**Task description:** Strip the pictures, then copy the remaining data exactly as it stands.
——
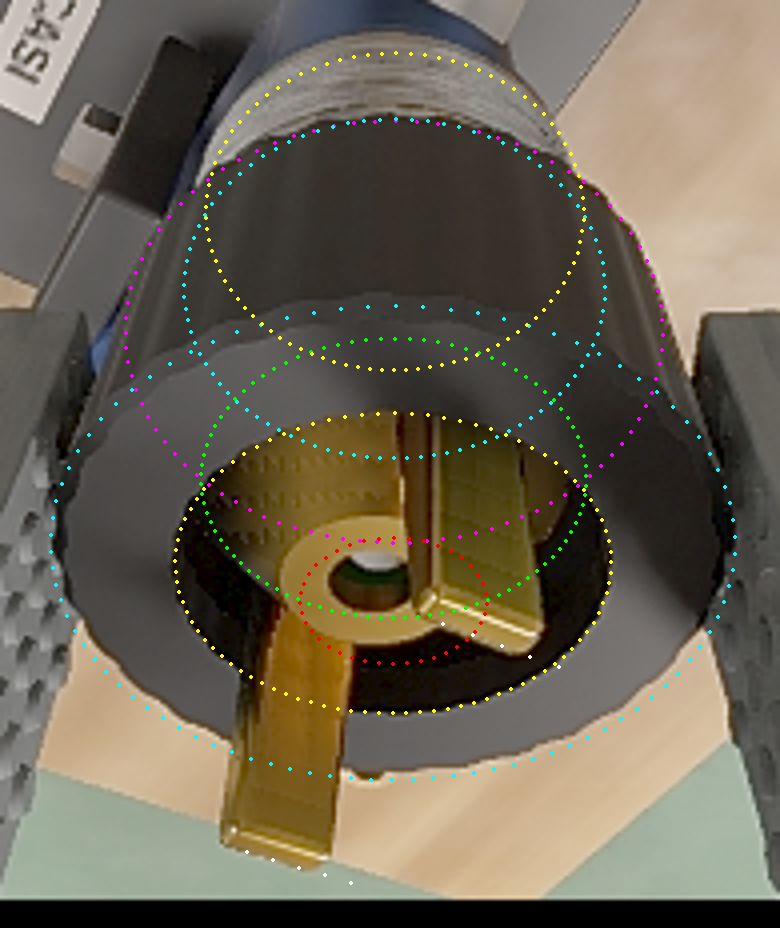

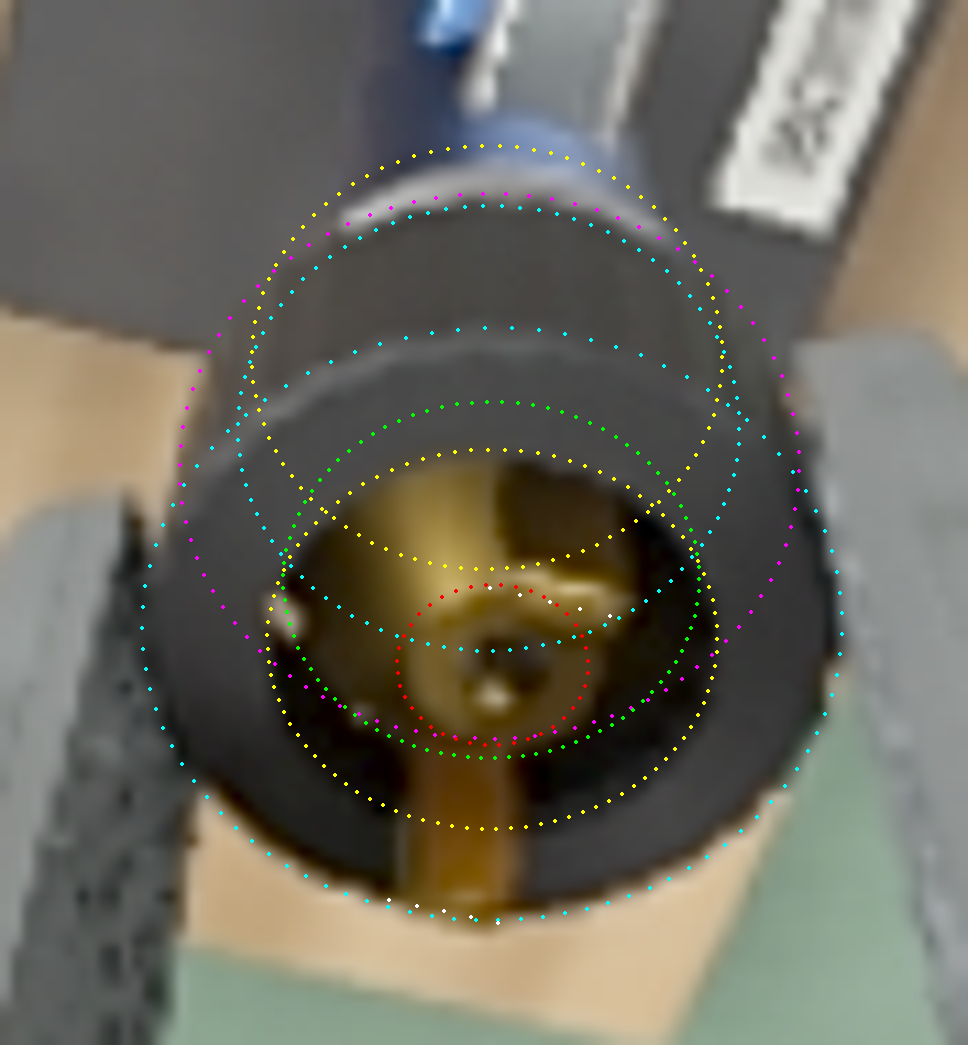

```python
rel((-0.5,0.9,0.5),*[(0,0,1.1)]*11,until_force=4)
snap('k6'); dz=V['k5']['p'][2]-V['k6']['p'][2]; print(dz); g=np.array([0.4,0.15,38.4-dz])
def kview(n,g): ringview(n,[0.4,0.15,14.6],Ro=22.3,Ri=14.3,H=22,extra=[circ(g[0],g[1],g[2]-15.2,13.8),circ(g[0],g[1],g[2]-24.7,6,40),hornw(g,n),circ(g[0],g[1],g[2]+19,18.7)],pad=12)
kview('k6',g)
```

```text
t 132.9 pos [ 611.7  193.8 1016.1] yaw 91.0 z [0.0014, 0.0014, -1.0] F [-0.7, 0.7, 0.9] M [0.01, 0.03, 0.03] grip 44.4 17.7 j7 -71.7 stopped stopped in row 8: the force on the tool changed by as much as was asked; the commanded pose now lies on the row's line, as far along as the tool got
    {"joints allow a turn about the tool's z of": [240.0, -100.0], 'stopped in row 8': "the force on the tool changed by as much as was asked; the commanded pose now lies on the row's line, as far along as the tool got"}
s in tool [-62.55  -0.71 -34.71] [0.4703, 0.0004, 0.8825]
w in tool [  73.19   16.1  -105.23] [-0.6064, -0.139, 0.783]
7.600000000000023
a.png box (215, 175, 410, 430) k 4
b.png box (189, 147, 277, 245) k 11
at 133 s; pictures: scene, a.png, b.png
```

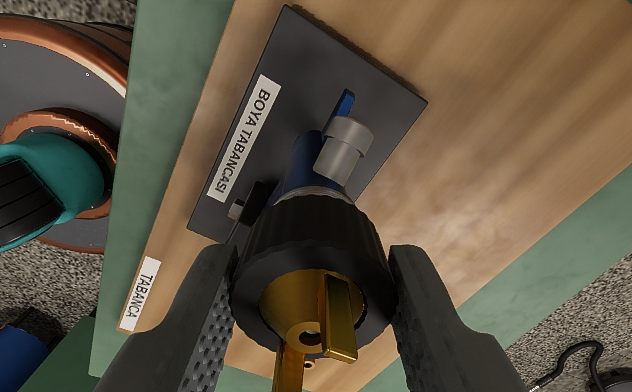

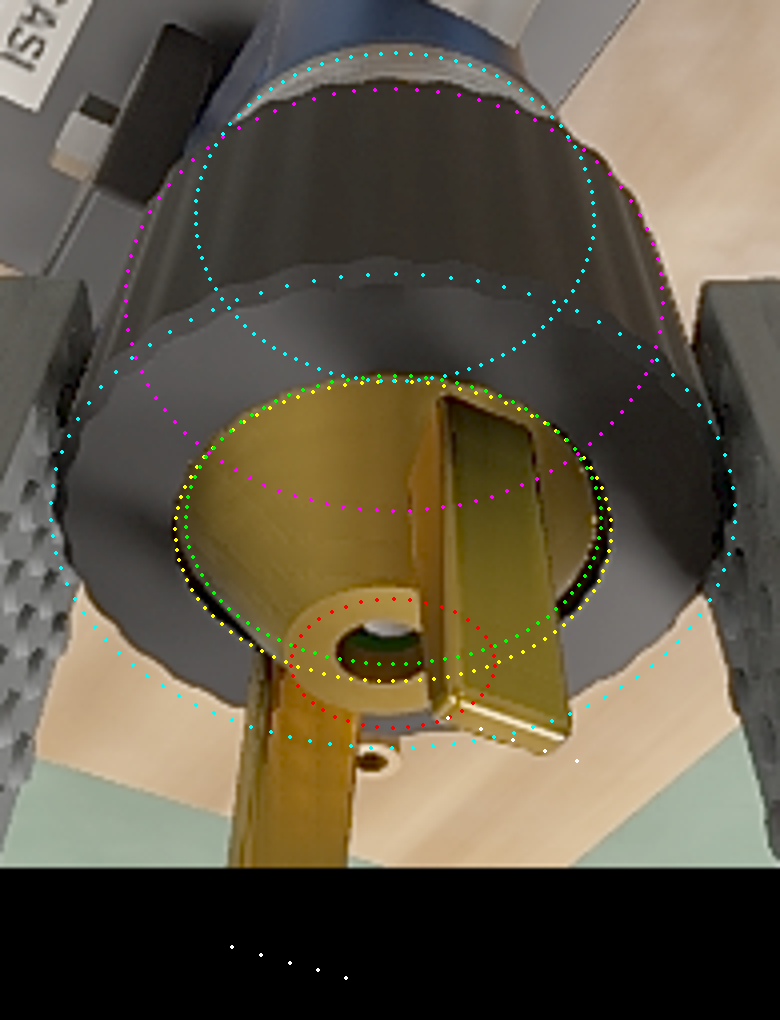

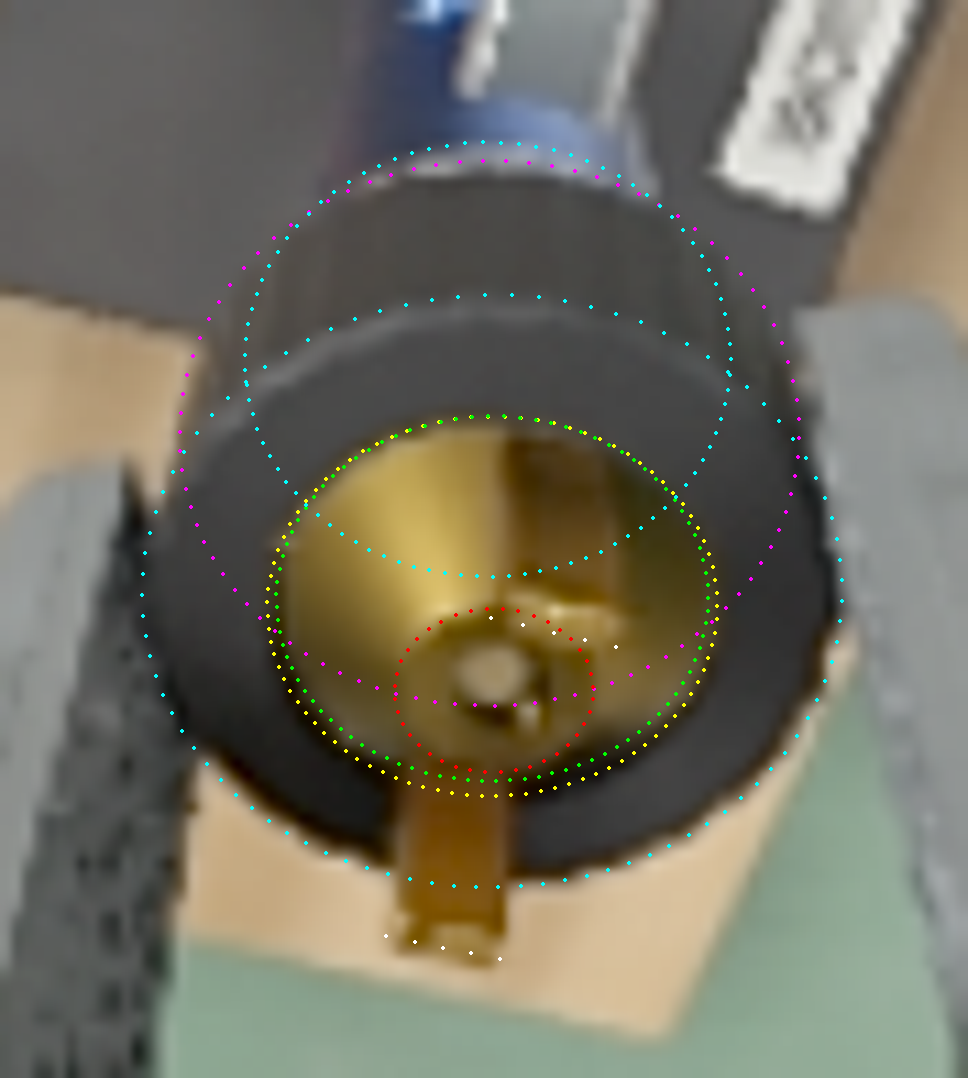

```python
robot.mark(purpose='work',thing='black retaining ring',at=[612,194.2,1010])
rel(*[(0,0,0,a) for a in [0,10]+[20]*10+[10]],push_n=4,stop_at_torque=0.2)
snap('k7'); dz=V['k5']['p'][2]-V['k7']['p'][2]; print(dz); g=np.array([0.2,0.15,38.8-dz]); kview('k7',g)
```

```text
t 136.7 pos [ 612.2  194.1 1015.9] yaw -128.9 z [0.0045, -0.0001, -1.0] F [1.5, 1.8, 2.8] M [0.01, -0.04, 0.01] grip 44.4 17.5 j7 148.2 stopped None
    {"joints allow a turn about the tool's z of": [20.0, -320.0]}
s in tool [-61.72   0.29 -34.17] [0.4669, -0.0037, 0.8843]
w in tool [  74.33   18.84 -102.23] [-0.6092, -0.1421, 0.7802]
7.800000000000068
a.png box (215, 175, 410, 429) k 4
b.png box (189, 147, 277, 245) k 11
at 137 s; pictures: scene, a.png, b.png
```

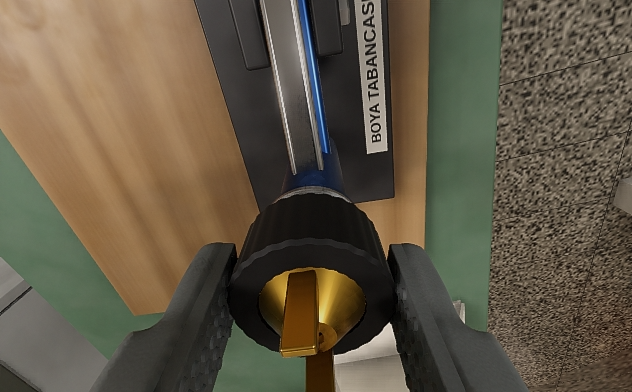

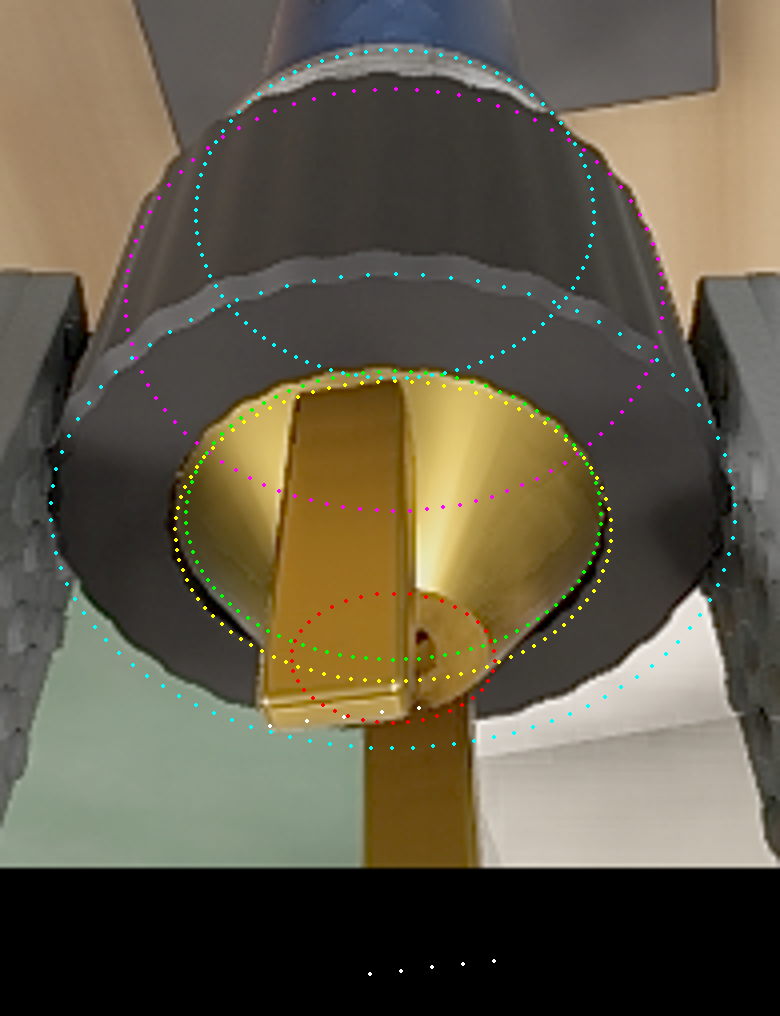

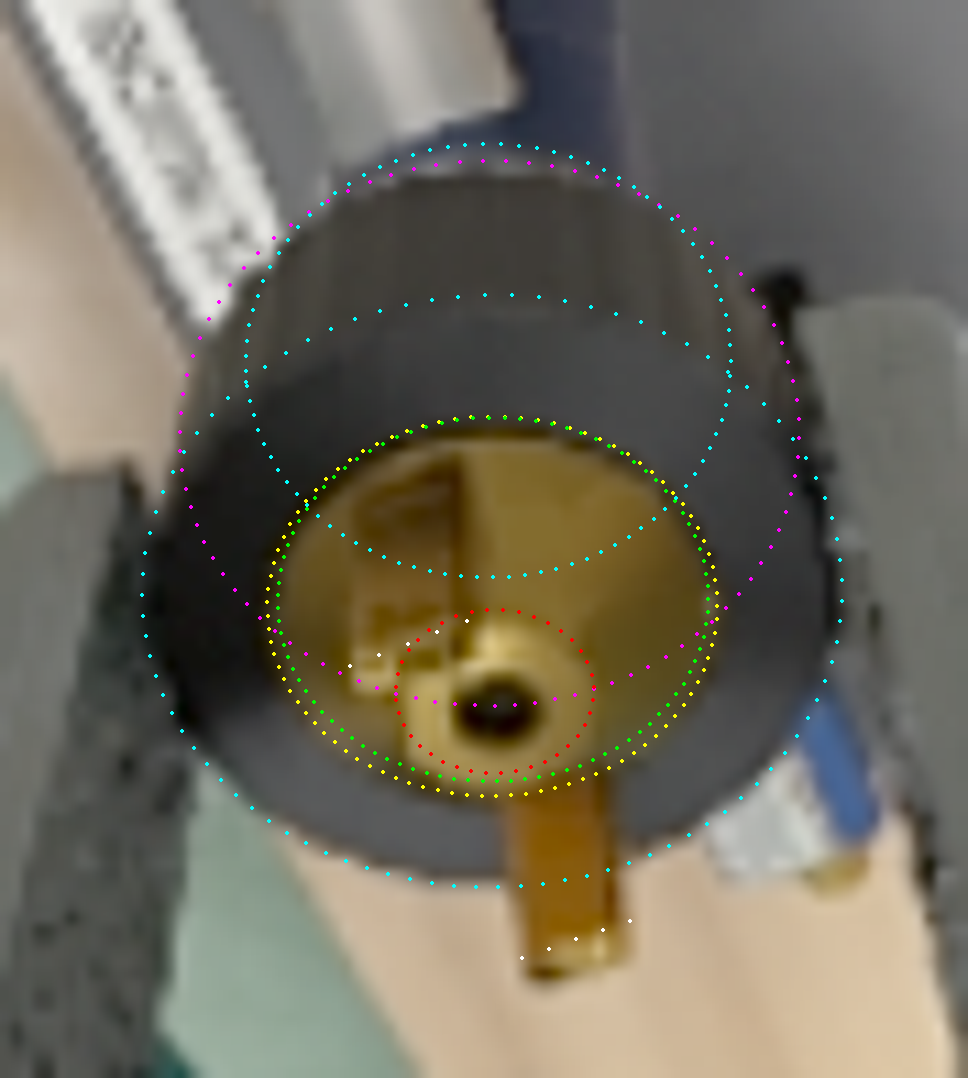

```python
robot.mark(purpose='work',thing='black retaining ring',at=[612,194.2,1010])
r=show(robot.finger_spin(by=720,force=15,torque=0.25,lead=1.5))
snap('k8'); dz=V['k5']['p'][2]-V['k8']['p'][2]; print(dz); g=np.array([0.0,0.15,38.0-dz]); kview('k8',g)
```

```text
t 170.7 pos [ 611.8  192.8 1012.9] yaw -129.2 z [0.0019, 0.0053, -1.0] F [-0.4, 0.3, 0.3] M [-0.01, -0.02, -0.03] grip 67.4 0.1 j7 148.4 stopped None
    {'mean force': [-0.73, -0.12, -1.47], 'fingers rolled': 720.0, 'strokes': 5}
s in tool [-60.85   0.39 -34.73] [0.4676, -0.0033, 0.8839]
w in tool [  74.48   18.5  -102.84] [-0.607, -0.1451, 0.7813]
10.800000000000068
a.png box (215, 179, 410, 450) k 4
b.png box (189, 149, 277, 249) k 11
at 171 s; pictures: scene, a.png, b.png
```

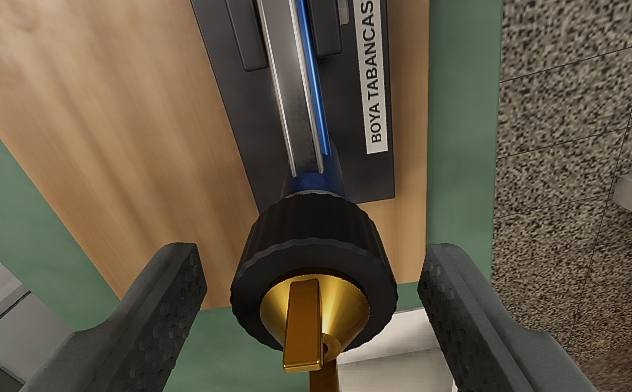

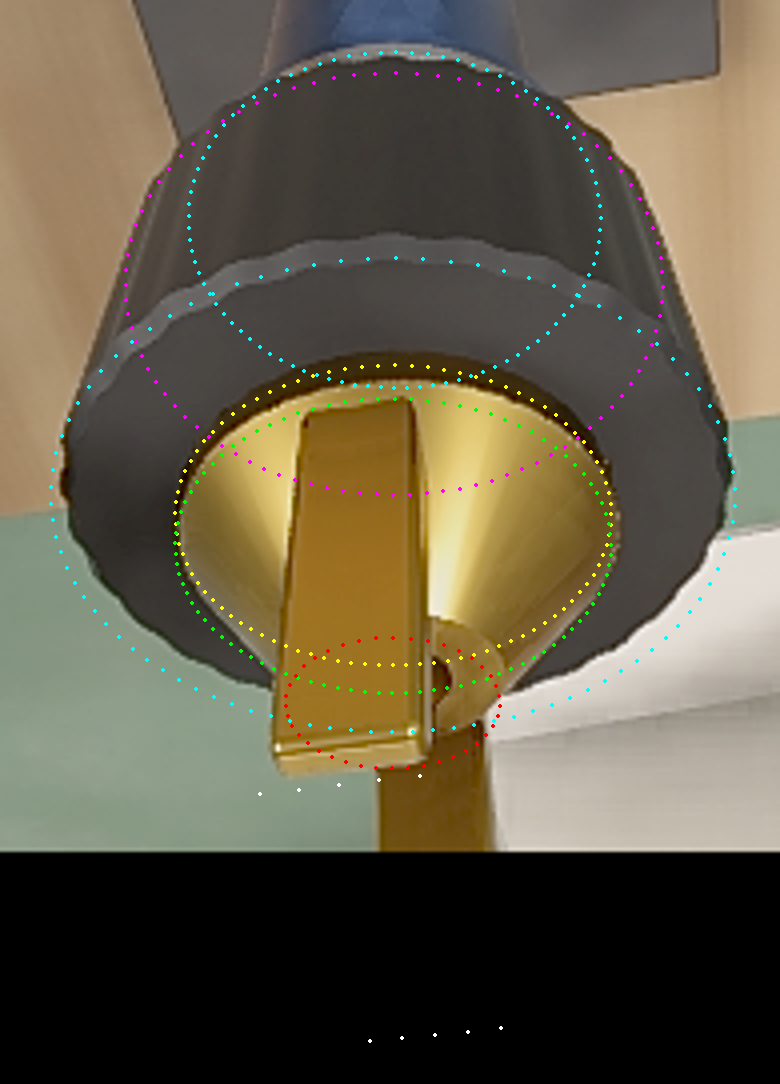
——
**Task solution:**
```python
rel((-0.5,0.9,0.5),*[(0,0,1.1)]*11,until_force=4)
snap('k6'); dz=V['k5']['p'][2]-V['k6']['p'][2]; print(dz); g=np.array([0.4,0.15,38.4-dz])
def kview(n,g): ringview(n,[0.4,0.15,14.6],Ro=22.3,Ri=14.3,H=22,extra=[circ(g[0],g[1],g[2]-15.2,13.8),circ(g[0],g[1],g[2]-24.7,6,40),hornw(g,n),circ(g[0],g[1],g[2]+19,18.7)],pad=12)
kview('k6',g)
```

```text
t 132.9 pos [ 611.7  193.8 1016.1] yaw 91.0 z [0.0014, 0.0014, -1.0] F [-0.7, 0.7, 0.9] M [0.01, 0.03, 0.03] grip 44.4 17.7 j7 -71.7 stopped stopped in row 8: the force on the tool changed by as much as was asked; the commanded pose now lies on the row's line, as far along as the tool got
    {"joints allow a turn about the tool's z of": [240.0, -100.0], 'stopped in row 8': "the force on the tool changed by as much as was asked; the commanded pose now lies on the row's line, as far along as the tool got"}
s in tool [-62.55  -0.71 -34.71] [0.4703, 0.0004, 0.8825]
w in tool [  73.19   16.1  -105.23] [-0.6064, -0.139, 0.783]
7.600000000000023
a.png box (215, 175, 410, 430) k 4
b.png box (189, 147, 277, 245) k 11
at 133 s; pictures: scene, a.png, b.png
```




```python
robot.mark(purpose='work',thing='black retaining ring',at=[612,194.2,1010])
rel(*[(0,0,0,a) for a in [0,10]+[20]*10+[10]],push_n=4,stop_at_torque=0.2)
snap('k7'); dz=V['k5']['p'][2]-V['k7']['p'][2]; print(dz); g=np.array([0.2,0.15,38.8-dz]); kview('k7',g)
```

```text
t 136.7 pos [ 612.2  194.1 1015.9] yaw -128.9 z [0.0045, -0.0001, -1.0] F [1.5, 1.8, 2.8] M [0.01, -0.04, 0.01] grip 44.4 17.5 j7 148.2 stopped None
    {"joints allow a turn about the tool's z of": [20.0, -320.0]}
s in tool [-61.72   0.29 -34.17] [0.4669, -0.0037, 0.8843]
w in tool [  74.33   18.84 -102.23] [-0.6092, -0.1421, 0.7802]
7.800000000000068
a.png box (215, 175, 410, 429) k 4
b.png box (189, 147, 277, 245) k 11
at 137 s; pictures: scene, a.png, b.png
```




```python
robot.mark(purpose='work',thing='black retaining ring',at=[612,194.2,1010])
r=show(robot.finger_spin(by=720,force=15,torque=0.25,lead=1.5))
snap('k8'); dz=V['k5']['p'][2]-V['k8']['p'][2]; print(dz); g=np.array([0.0,0.15,38.0-dz]); kview('k8',g)
```

```text
t 170.7 pos [ 611.8  192.8 1012.9] yaw -129.2 z [0.0019, 0.0053, -1.0] F [-0.4, 0.3, 0.3] M [-0.01, -0.02, -0.03] grip 67.4 0.1 j7 148.4 stopped None
    {'mean force': [-0.73, -0.12, -1.47], 'fingers rolled': 720.0, 'strokes': 5}
s in tool [-60.85   0.39 -34.73] [0.4676, -0.0033, 0.8839]
w in tool [  74.48   18.5  -102.84] [-0.607, -0.1451, 0.7813]
10.800000000000068
a.png box (215, 179, 410, 450) k 4
b.png box (189, 149, 277, 249) k 11
at 171 s; pictures: scene, a.png, b.png
```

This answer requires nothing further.